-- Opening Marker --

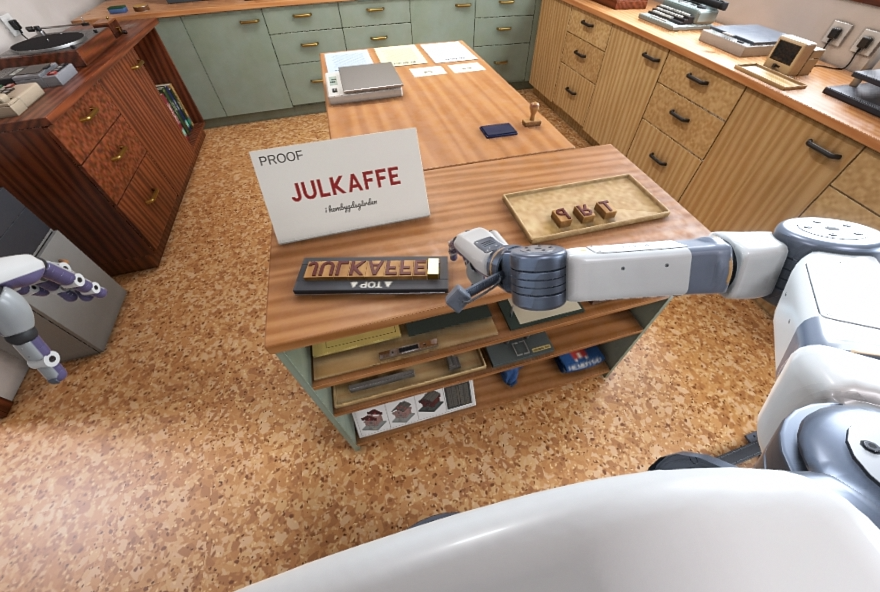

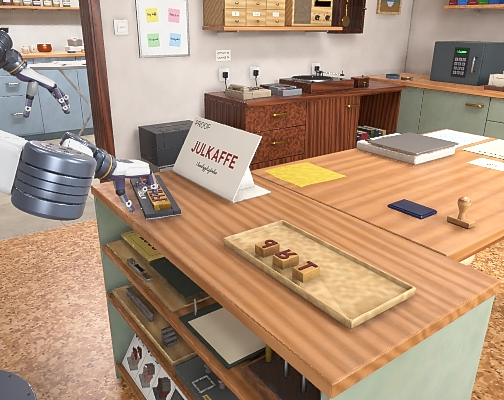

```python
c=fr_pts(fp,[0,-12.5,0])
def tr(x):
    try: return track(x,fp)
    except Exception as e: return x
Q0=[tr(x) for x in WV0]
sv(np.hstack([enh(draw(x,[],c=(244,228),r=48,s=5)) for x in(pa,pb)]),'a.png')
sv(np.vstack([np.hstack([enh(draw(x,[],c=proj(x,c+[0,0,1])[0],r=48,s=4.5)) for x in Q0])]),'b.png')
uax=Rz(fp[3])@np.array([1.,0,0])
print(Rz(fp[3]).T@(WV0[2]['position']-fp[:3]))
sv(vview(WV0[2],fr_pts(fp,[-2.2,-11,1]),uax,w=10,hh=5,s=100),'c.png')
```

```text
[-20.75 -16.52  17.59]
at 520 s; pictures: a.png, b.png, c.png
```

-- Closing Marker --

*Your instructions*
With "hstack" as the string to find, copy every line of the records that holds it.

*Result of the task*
sv(np.hstack([enh(draw(x,[],c=(244,228),r=48,s=5)) for x in(pa,pb)]),'a.png')
sv(np.vstack([np.hstack([enh(draw(x,[],c=proj(x,c+[0,0,1])[0],r=48,s=4.5)) for x in Q0])]),'b.png')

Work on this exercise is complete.